The $60,000 outreach program is a new way of combatting an old problem. Overboard dumping of untreated marine sewage has long been illegal, yet it naggingly persists - fouling waterways, contaminating shellfish beds and polluting the Chesapeake Bay with harmful nutrients.
To many boaters, however, emptying smelly waste tanks with the flip of a switch is simply more convenient than hunting down a disposal station at the end of a long day.
Too often, boaters complain, waste stations on land are broken, too difficult to use and cost too much. Some can recall stories of friends paying as much as $50 for a pumpout, or of their boat being damaged during a station run.
``It can be difficult to find something, especially if you're new to an area,'' said Royce Grimes, a boater who accepted a free pumpout from one of the student crews at Bay Point Marina in Norfolk. ``I'm sure dumping still goes on because of that inconvenience factor.''
Getting caught is nearly impossible, too. Sewage is released below the water line, from a small tank near the bottom of the boat. Most boaters also are savvy enough to dump far from shore, usually in some remote cove or creek, enforcement officials say.
``Most people will do the right thing - they go to a facility and pump out their tank,'' said Smith, one of just two state inspectors for 460 registered marinas in Virginia. ``But still, there's a temptation to dump.

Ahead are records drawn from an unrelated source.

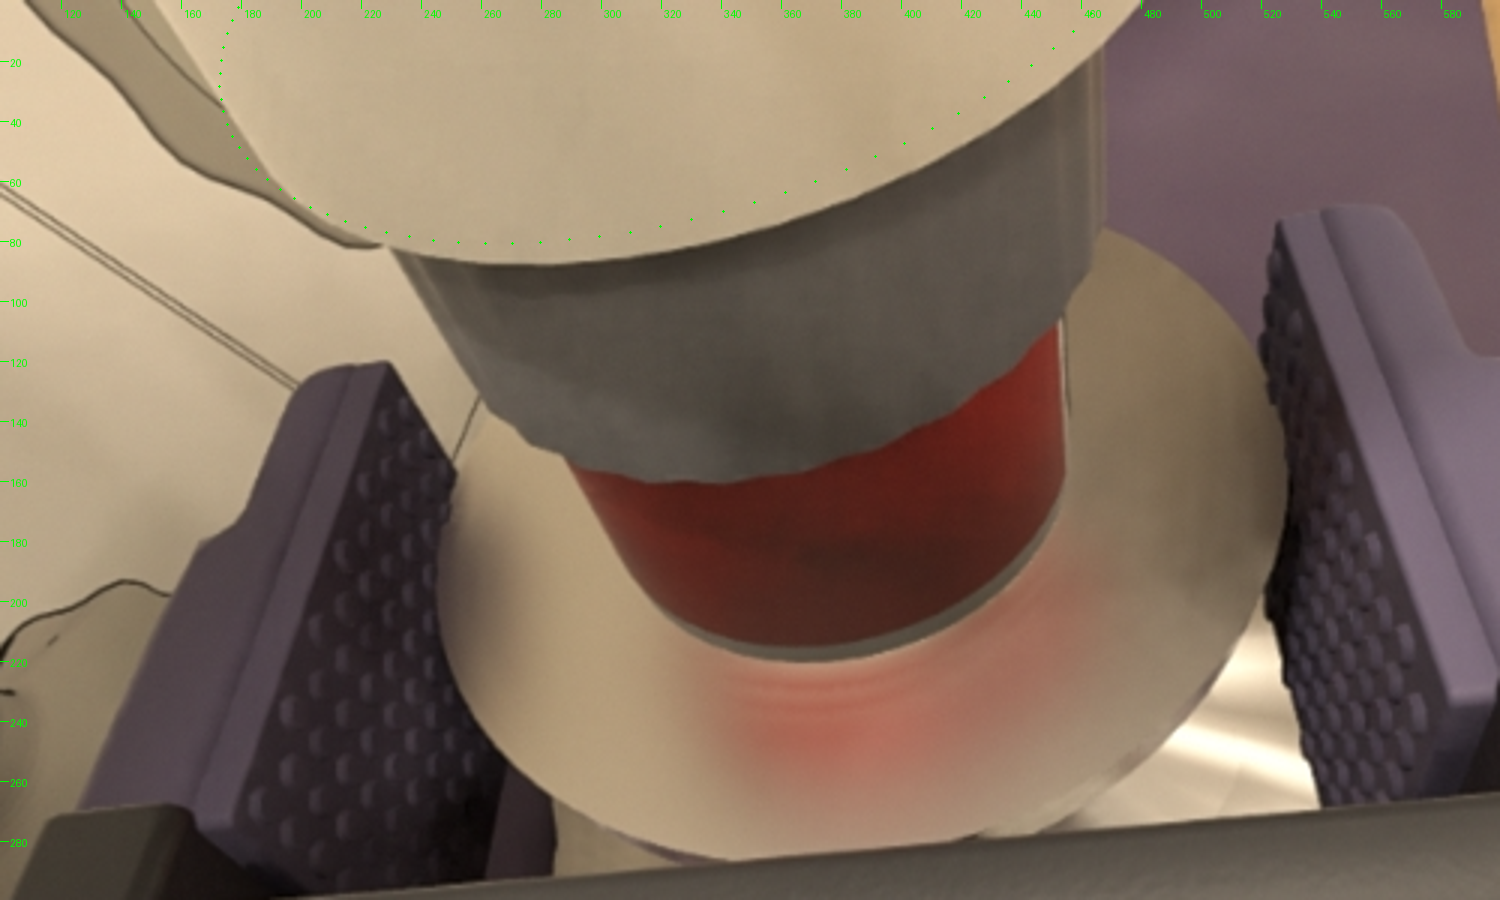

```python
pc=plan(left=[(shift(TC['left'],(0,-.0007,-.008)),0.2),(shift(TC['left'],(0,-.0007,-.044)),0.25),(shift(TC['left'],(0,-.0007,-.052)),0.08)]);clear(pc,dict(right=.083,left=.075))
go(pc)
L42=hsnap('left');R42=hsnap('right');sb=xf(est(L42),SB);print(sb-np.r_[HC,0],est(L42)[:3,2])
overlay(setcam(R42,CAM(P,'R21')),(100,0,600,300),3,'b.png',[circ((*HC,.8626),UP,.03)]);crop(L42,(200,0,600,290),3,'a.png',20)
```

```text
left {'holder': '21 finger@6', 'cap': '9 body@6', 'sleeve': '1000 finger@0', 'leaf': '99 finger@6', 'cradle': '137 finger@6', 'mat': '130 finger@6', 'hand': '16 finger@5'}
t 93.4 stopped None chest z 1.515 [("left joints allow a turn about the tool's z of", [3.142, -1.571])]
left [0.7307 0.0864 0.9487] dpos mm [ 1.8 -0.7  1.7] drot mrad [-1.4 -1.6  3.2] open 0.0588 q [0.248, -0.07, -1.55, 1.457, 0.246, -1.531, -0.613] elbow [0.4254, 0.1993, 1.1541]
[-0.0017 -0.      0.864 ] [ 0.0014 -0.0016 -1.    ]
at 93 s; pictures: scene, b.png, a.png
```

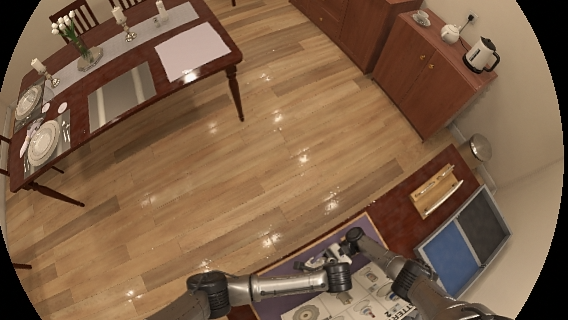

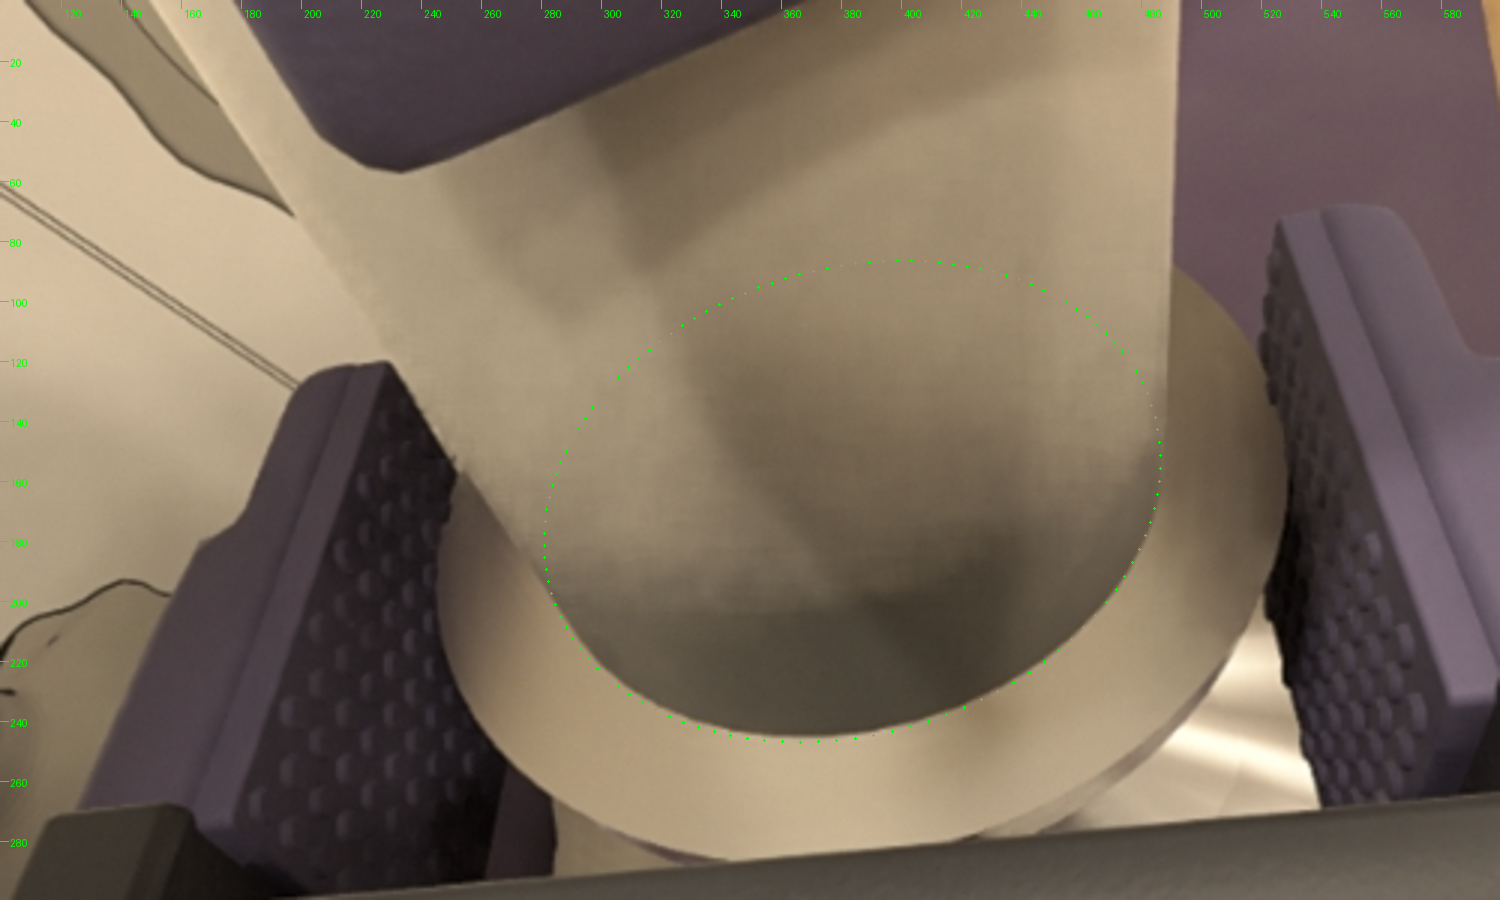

We're trying to get at that.''
The Hampton Roads Sanitation District is helping. The local waste agency not only sponsors the student pumpout program, but advises marinas and boaters.
George Kennedy, an HRSD environmental scientist, said the authority also is eying a new service - a pumper boat. This craft would travel around the lower Chesapeake Bay and provide a quick, on-the-water disposal alternative.
Under state regulations, all marinas are supposed to be outfitted with an onshore pumpout facility. However, about 25 percent still have not done so, according to state statistics.
There is help to overcome this, too. With money approved by Congress, Virginia can refund up to 75 percent of the cost for a new facility, which runs between $10,000 and $15,000, Smith said.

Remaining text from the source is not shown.